The Lathums might be from Wigan (fierce sporting rivals to my neighbouring hometown Warrington), but I’m willing to look past that for a second…anyone bringing a sprinkle of The Housemartins, a pinch of The Coral and a dash of The Beautiful South to the charts in 2021 gets my vote.

It’s also impossible not to fall in love with the song’s single-take acapella video filmed in Wigan Market, with its gloriously oblivious pac-a-mac adorned locals and their wheely shopping trolleys milling in and out of shot. The Lathums’ Number 1 debut album this year was a breakthrough for new British talent, as well as a proud win for the North-West and the folk who make our towns what they are. Go on lads!

Album: Olivia Rodrigo - SOUR

“God! It’s brutal out here…”

With its grungy distortion and angsty snarl, album opener Brutal jolted me to attention. Stop the press, thank the heavens, praise the lord, run and tell your mates, good pop music - or more specifically, pop with guitars - is BACK.

From the potent power balladry of Drivers License to the cathartic Paramore-esque sing-a-long of Good 4 U, Olivia Rodrigo spent 2021 shaking up the Official Singles Chart, one massive anthem at a time. I was totally here for it.

David Murray - Digital Commercial Lead

Single: Everyone You Know – Just for the Times

This isn’t my usual genre of music, and it’s hard for me to decide what genre it is, but after hearing the song through an Instagram ad (advertising does work) I was completely hooked! Since then I have discovered and fell in love with EYK!

Album: Kings Of Leon – When You See Yourself

KOL are back! I’ve been a fan since their second album and just getting to hear Caleb’s voice on new tracks again, after what feels like forever, made my year! I ordered the special edition red vinyl which has lived proudly, ready to play, on my record player ever since.

Ian Wade - Freelance Writer

Single: Self Esteem - I Do This All The Time 

There was no instant out-and-out biggie for me this year, with Agnes’ 24 Hours, Sworn Virgins’ Male Man, ABBA’s Don’t Stand Me Down and Pearl Charles’ Only For Tonight all staging attacks on my most-played list, but this eventually won out, and as a cheery bonus launched Self Esteem as a proper popstar.

Album: Saint Etienne - I’ve Been Trying To Tell You

It was hard to top the comfort-disco quartet (Roisin, Jessie, Dua and Kylie) of 2020, and the Etienne’s album was more about mood than choruses. However, 31 years on from their arrival it shows that Bob, Pete & Sarah still have the ability to surprise and enthrall. What a group. 

Rob Poole - Commercial Manager

Song: Kanye West - Off The Grid 

My Spotify Wrapped told me this was my most listened to track, so this gets the top spot by default (yes I will accept endorsements Spotify). As Kanye says “you’ve got to move differently when you’re the industry…”.
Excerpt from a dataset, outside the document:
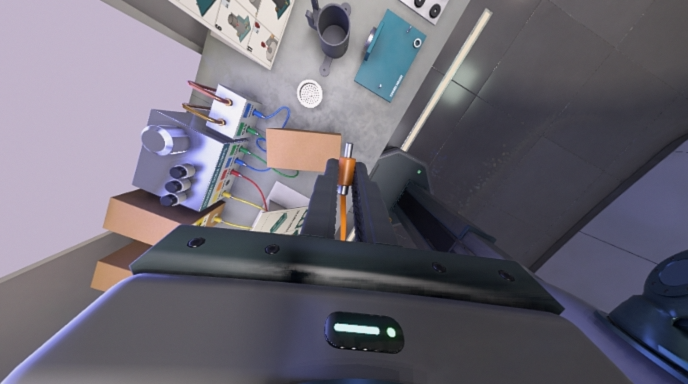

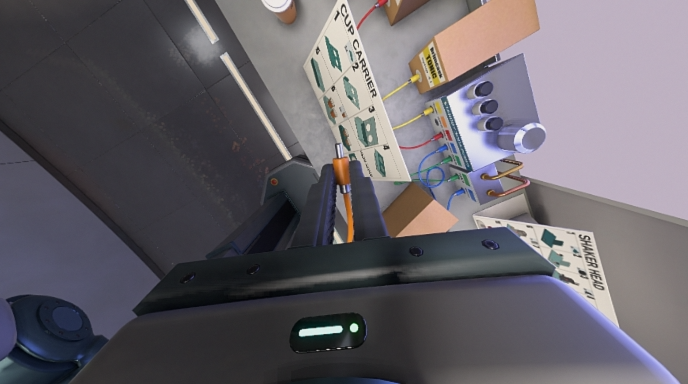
Donda was a long-awaited and needed return to form for Kanye, and Off The Grid wins out for me among a handful of other very, very good singles on the album. Intelligent, flowing lyrics backed up by heavy bass and great verses from Carti and Fivio make this an absolute winner for all long-term Kanye fans.
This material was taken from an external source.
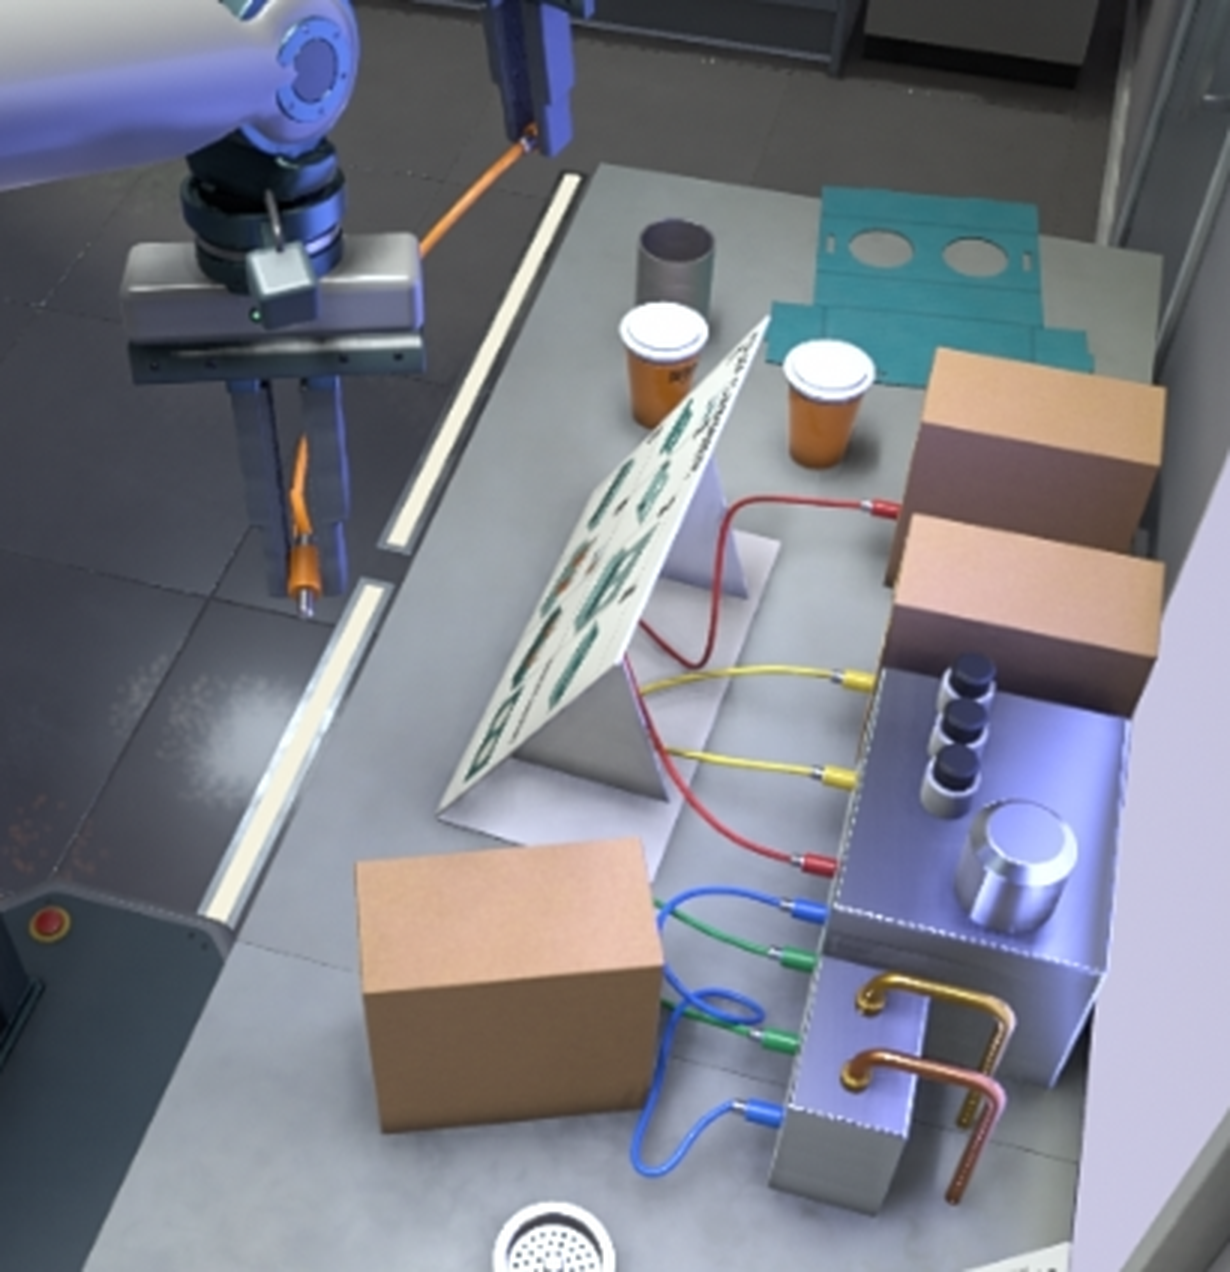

Album: Little Simz – Sometimes I Might Be Introvert

In a year that’s produced so many great albums (Sam Fender, Kanye, IDLES, Summer Walker, John Mayer & James Vincent McMorrow all narrowly miss out), I had to go with SIMBI. Little Simz just keeps on getting better with every release she puts out; Introvert and Woman are incredibly relevant and kick off the album brilliantly.

Helen Ainsley - Content & Brand Assistant

Single: Olivia Rodrigo - Drivers License

The storytelling, the rumours surrounding its background, and of course the gorgeous songwriting of the track itself makes this instantly iconic, and a perfect pop song. I'd comfortably say it's one of the most impactful songs of the year too, catapulting its singer/songwriter into total superstardom. Our lives are brighter for having Olivia Rodrigo.

Also, I have to give a special mention to Avril Lavigne's return to pop-punk, Bite Me. Belter.

Album: Lorde - Solar Power

Despite not initially being totally sold on its lead single of the same name, Solar Power turned out to be an amazing collection of songs. More chilled and slightly less angsty than Lorde's previous work, but still gloomy and meaningful in its sound and lyrical content, just like I like. California and Stoned at the Nail Salon? Art!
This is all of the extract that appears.